Je me réveille doucement, je suis de nouveau à l'hôpital. Je regarde autour de moi, la chambre est vide. Je suis rassuré, j'avais peur de voir Mycroft et d'être obligé de l'écouter me faire la morale. D'ailleurs, je suis étonné de l'avoir vu dans mon espèce de rêve, peut-être qu'une partie de moi, vraiment très profonde, le considère un minimum comme un frère. Mais bien sûr, c'est quelque chose que je ne lui dirai jamais.

Repenser à ce que j'ai vu, me rappelle que j'ai une chose beaucoup plus importante à faire que rester dans ce lit d'hôpital en ce moment, je dois aider John. Et peut-être qu'être à l'hôpital n'est pas si mal finalement, ça me permet de rester proche de lui. Bon, assez réfléchi, je dois y aller. J'essaye de me lever, mais quelque chose m'en empêche. Évidemment, tout cela aurait été beaucoup trop simple si mon frère ne m'avait pas fait attacher au lit avec des menottes. Mais comment m'en libérer ? Je crois avoir regardé une vidéo qui pourrait m'aider justement il y a quelques semaines, malheureusement ça montrait surtout comment détacher quelqu'un, pas soi-même. Mais je dois quand même essayer. Je tire sur ma main proche de la table pour essayer de la libérer, ça fait tellement mal ! Mais au bout de plusieurs minutes, je peux enfin bouger mon bras. Je saigne un peu, mais je m'occuperai de ça plus tard, pour le moment je dois m'occuper de mon autre main. J'arrive à attraper un couteau avec une lame assez fine et m'en sers pour mettre en pratique ce que j'ai vu sur YouTube.
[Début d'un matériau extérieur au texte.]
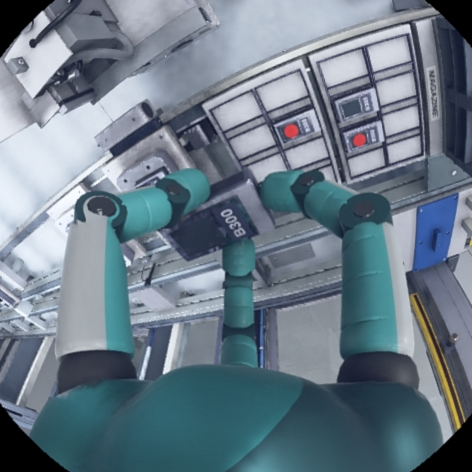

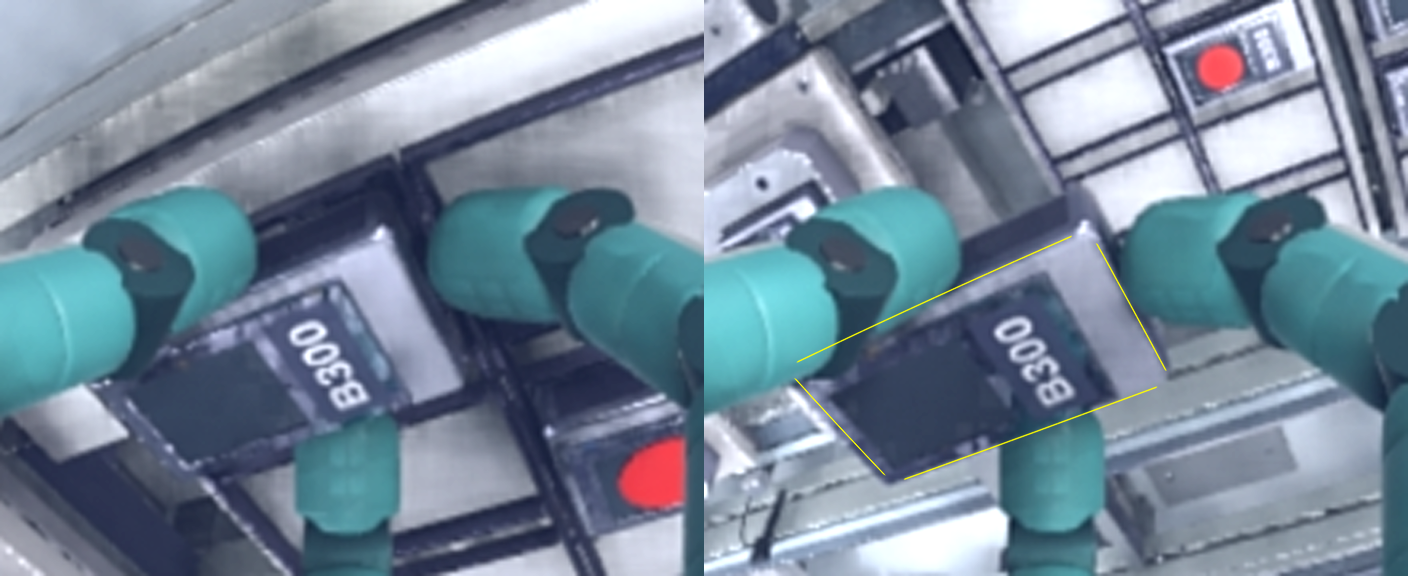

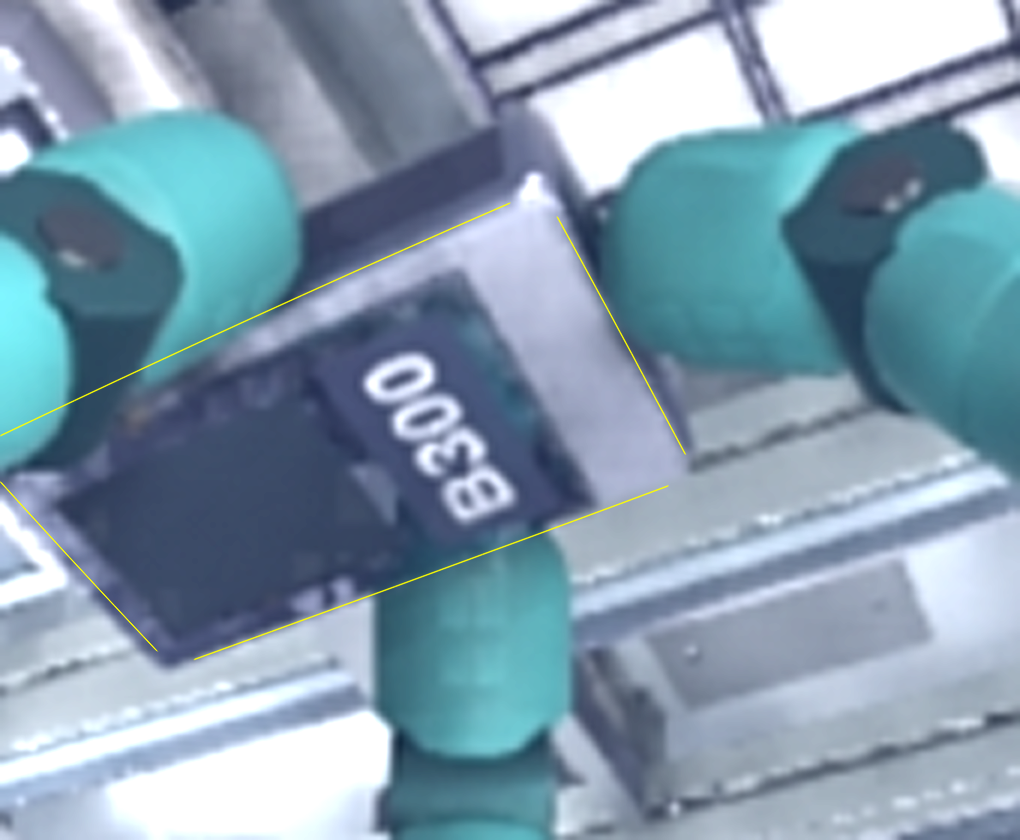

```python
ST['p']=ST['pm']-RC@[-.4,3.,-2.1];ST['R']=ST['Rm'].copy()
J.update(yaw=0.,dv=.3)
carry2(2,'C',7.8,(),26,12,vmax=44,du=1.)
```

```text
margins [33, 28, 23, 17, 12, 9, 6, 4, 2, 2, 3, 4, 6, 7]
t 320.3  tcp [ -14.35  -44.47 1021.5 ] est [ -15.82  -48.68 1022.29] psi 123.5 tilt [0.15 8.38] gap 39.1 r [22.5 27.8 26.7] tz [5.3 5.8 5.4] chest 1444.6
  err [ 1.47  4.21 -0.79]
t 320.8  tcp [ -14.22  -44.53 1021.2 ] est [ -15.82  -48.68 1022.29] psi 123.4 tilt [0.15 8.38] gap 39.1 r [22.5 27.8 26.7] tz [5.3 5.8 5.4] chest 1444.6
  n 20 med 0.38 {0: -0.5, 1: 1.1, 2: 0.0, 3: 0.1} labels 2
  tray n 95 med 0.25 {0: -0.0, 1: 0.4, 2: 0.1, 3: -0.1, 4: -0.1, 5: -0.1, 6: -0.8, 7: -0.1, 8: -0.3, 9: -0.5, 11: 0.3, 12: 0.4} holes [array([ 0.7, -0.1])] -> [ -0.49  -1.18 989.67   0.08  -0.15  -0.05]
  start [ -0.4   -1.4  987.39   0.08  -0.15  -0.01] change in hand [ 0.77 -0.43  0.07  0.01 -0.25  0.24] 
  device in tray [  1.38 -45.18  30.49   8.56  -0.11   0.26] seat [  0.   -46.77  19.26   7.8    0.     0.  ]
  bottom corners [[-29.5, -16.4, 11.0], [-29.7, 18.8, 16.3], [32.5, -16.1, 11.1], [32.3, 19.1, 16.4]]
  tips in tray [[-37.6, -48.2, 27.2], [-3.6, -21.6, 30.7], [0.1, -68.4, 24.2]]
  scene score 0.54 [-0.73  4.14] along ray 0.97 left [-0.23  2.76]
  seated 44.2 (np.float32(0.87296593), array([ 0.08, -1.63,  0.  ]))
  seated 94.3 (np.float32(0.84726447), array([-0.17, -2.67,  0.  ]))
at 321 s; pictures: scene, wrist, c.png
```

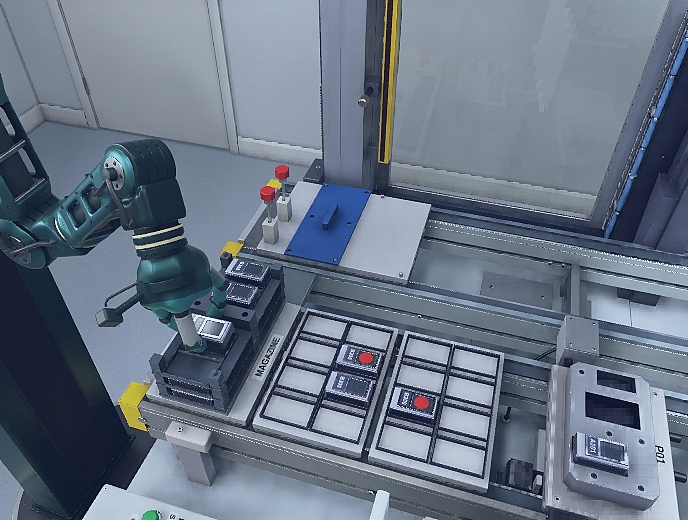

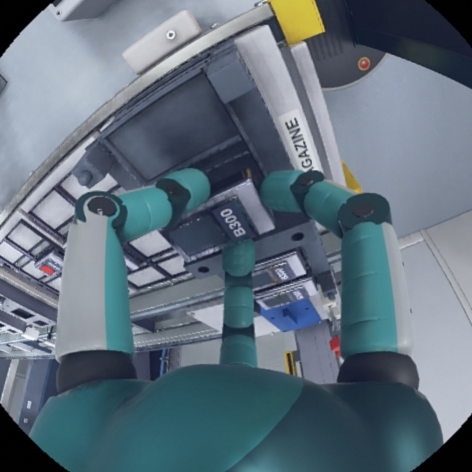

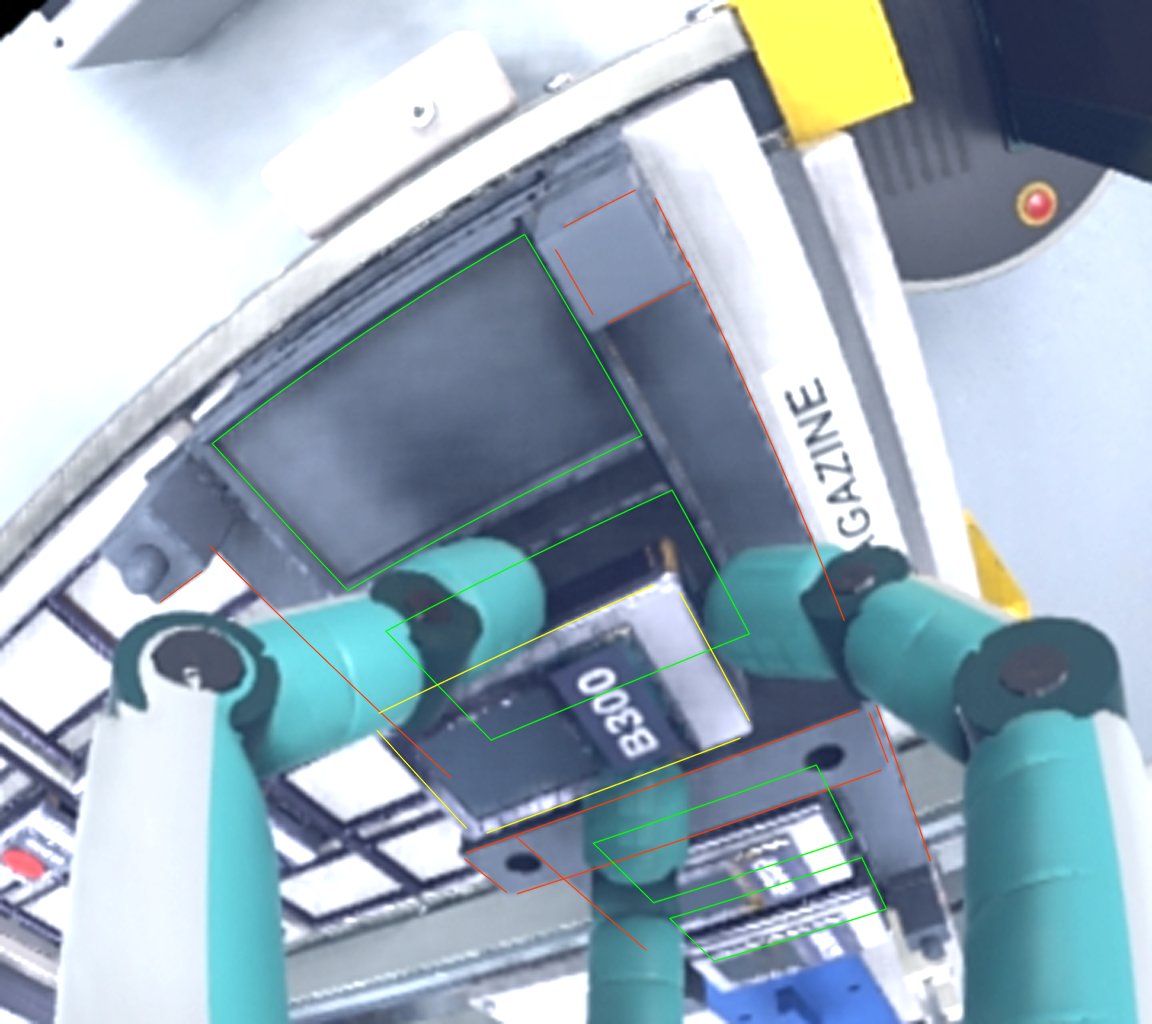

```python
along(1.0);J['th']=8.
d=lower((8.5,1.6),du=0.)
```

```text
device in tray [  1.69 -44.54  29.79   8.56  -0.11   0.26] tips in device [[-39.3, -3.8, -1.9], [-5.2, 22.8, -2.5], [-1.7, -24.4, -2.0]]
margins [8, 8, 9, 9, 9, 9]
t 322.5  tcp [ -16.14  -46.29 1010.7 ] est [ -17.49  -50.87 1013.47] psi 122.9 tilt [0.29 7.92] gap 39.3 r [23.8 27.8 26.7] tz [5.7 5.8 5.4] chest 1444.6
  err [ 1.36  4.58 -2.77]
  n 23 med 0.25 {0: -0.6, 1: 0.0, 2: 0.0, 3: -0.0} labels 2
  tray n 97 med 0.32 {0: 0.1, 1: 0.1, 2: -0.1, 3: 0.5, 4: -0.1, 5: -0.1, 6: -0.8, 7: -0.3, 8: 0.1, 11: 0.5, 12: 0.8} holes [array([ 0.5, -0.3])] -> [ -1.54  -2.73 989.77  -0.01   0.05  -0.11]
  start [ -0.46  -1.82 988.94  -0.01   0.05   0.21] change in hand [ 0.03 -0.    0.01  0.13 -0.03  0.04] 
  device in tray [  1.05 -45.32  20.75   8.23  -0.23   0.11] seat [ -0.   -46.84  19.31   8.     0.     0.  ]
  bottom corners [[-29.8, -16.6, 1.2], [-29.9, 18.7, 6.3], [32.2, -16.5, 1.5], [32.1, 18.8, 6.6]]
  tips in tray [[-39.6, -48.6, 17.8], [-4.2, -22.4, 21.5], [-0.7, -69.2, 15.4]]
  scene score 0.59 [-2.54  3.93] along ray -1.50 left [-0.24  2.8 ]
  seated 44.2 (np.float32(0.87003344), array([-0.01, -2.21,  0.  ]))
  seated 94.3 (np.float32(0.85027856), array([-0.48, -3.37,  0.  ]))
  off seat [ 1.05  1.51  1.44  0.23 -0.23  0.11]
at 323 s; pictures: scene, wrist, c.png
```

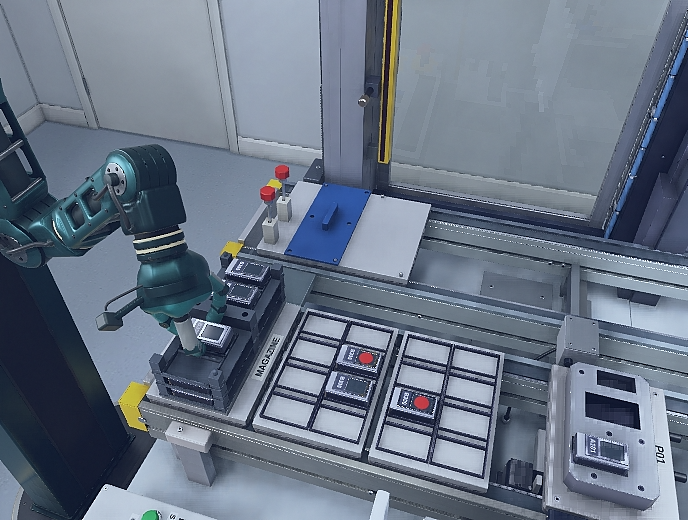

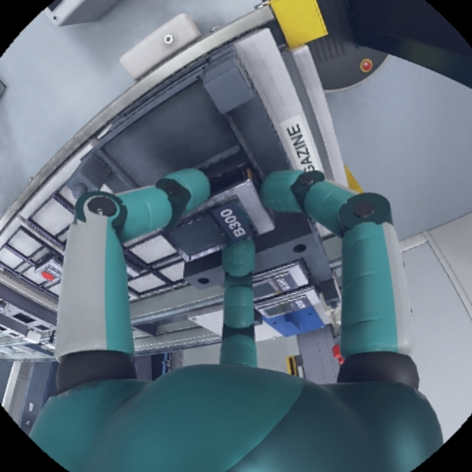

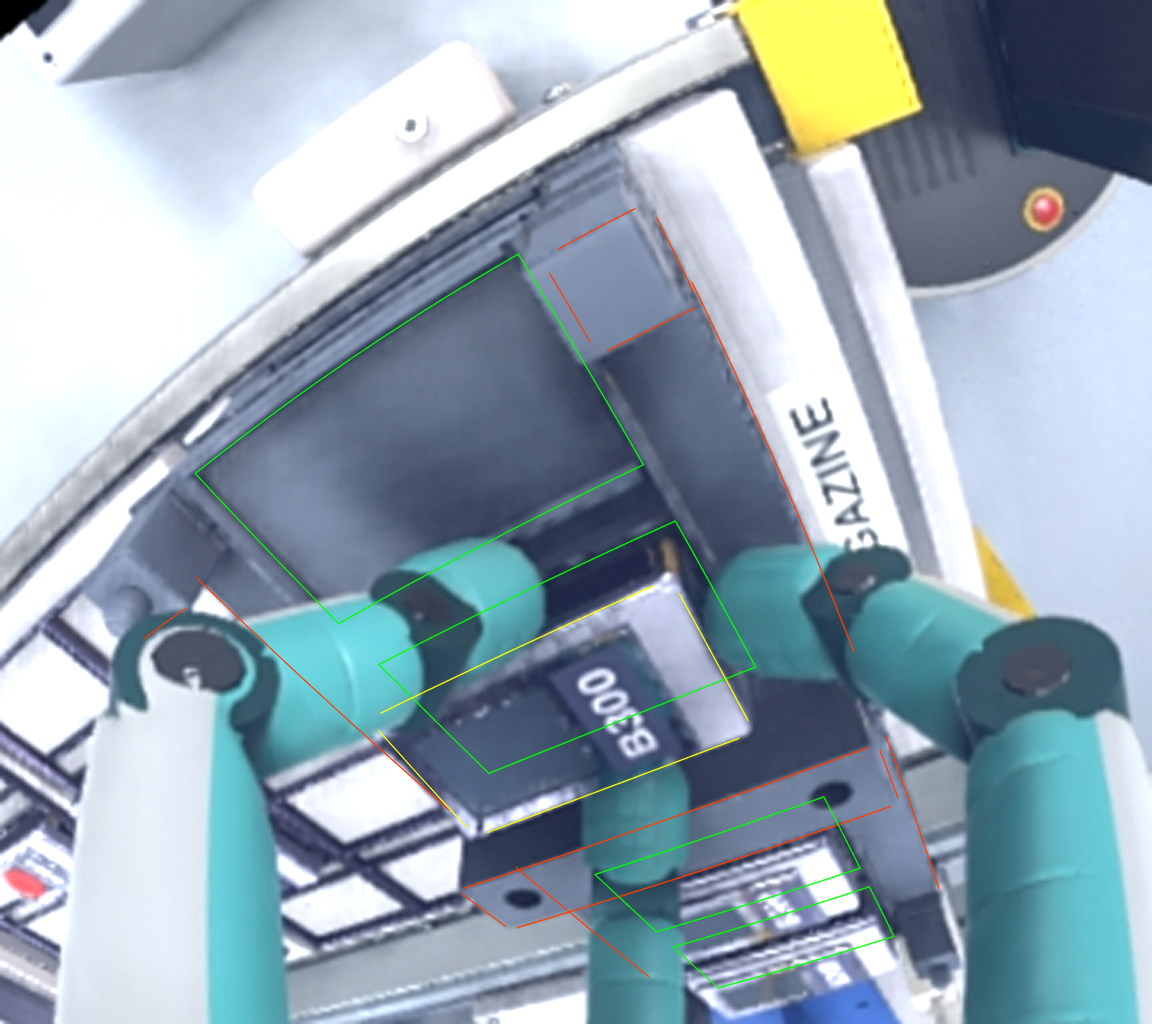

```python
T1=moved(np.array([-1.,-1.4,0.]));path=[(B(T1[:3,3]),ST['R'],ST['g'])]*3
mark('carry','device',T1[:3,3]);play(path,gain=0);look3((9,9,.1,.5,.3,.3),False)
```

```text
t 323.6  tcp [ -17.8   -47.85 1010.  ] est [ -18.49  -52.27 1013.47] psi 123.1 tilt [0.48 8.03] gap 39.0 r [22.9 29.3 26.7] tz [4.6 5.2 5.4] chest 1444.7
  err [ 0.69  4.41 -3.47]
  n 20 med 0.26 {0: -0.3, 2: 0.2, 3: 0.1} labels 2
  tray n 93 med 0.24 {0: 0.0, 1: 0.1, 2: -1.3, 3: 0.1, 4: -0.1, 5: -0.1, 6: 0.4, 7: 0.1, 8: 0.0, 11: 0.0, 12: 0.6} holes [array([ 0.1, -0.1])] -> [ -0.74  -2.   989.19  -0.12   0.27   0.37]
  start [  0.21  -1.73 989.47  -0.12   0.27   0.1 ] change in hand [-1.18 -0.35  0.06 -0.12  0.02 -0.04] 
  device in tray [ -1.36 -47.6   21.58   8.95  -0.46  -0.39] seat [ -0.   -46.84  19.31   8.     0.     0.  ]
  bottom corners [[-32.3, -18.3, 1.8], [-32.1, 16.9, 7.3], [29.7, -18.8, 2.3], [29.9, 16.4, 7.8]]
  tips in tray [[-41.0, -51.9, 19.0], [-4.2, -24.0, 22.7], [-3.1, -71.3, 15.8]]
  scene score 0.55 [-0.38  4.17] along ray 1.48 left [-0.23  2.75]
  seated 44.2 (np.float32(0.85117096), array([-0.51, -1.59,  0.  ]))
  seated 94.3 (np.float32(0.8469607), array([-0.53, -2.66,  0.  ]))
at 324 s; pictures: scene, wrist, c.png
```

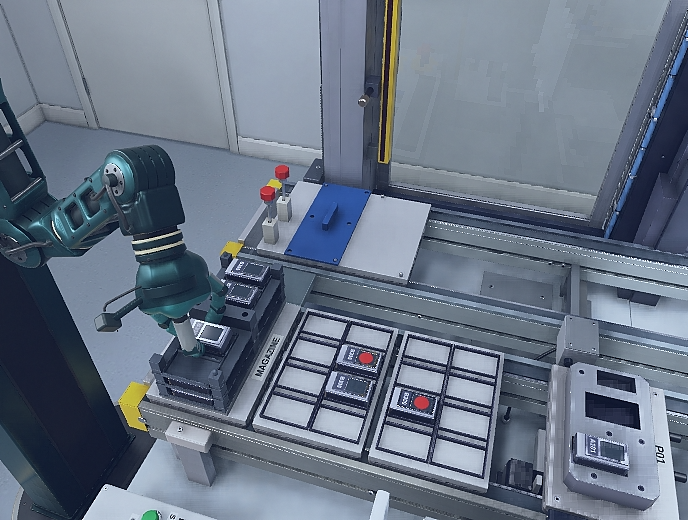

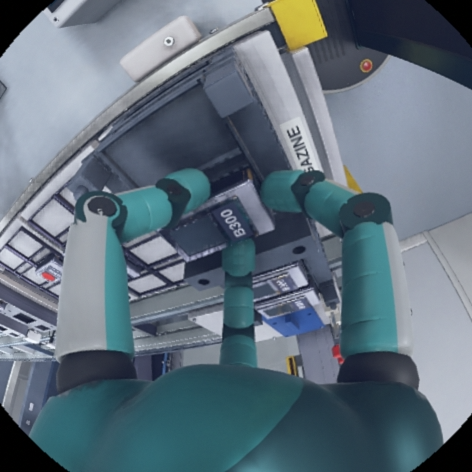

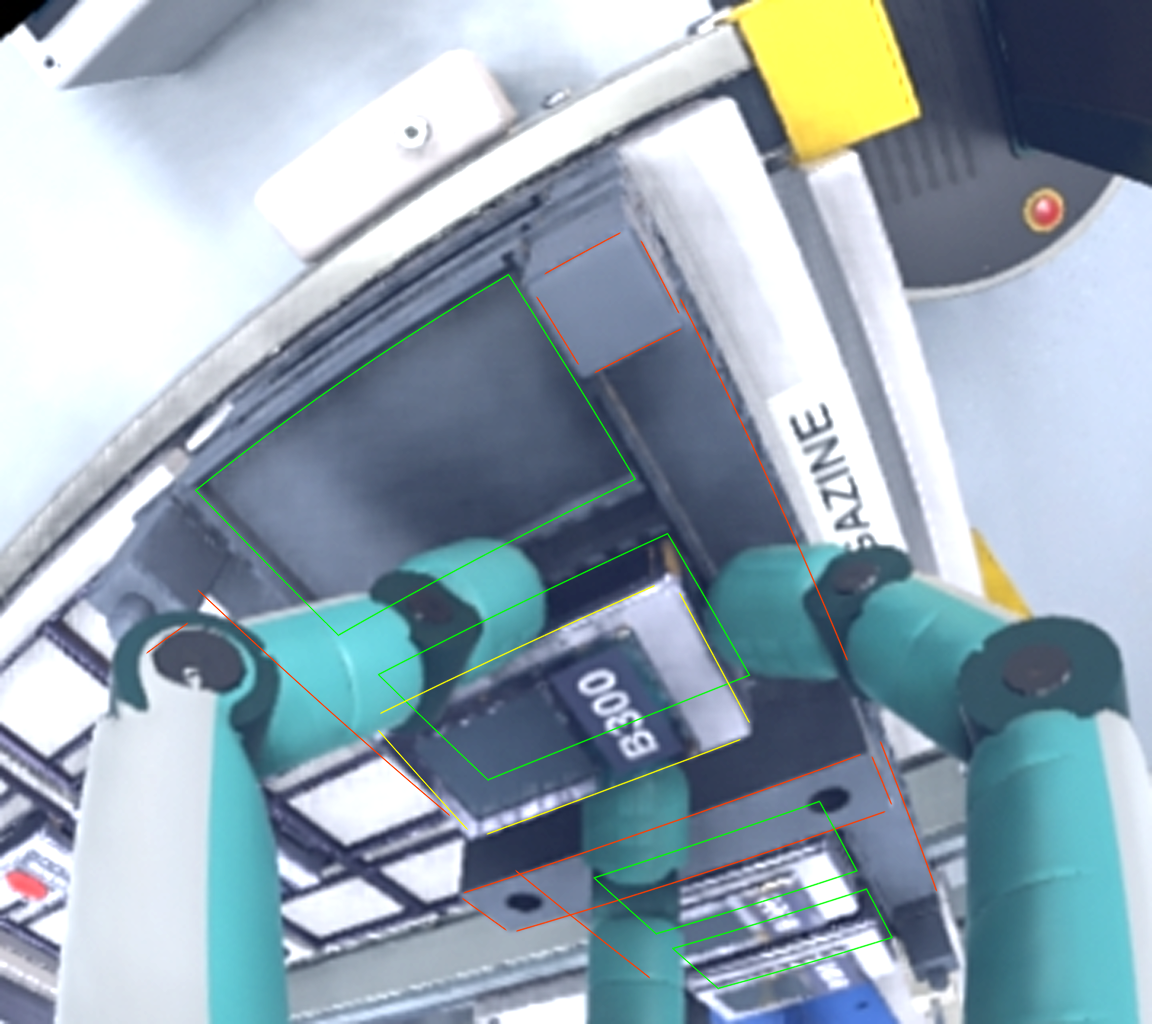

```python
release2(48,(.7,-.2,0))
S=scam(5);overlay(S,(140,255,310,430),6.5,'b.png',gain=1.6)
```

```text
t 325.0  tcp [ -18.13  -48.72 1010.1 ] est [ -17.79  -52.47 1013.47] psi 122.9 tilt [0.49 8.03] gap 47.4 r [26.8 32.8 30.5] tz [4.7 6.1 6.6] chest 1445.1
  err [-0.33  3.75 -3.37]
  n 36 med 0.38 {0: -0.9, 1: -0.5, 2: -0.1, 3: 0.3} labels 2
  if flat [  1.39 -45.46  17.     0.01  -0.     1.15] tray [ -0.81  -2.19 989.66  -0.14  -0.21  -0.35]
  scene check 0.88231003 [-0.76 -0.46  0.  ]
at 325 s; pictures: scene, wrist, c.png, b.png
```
C'est bon ! Je suis libre ! Je fouille dans les tiroirs pour trouver un bandage et me l'entoure autour de ma main blessée. Puis je remets mes vêtements poser sur une chaise et me dépêche de sortir de la chambre, je reconnais aussitôt ce couloir, la chambre de John doit se trouver au bout. J'essaye de marcher rapidement tout en ne paraissant pas plus suspect que d'habitude, je ne dois pas attirer l'attention sur moi. Je regarde les numéros sur les portes: 206...207...208... . Vais-je finir par atteindre la 222 ? Je n'avais jamais réalisé à quel point cet hôpital était grand. Stop ! Je dois arrêter de me focaliser sur des choses aussi insignifiantes, je dois me concentrer sur John. John, John, John... Je finis par arriver devant sa porte mais hésite à entrer. La dernière fois que je suis venu ça ne s'est pas très bien passé, et je n'ai aucune envie que ça se reproduise aujourd'hui. Peut-être que je devrais retourner à ma chambre, après tout il a dit qu'il ne voulait plus jamais me voir, je ne pense pas que c'est quelque chose qu'on dit à la légère.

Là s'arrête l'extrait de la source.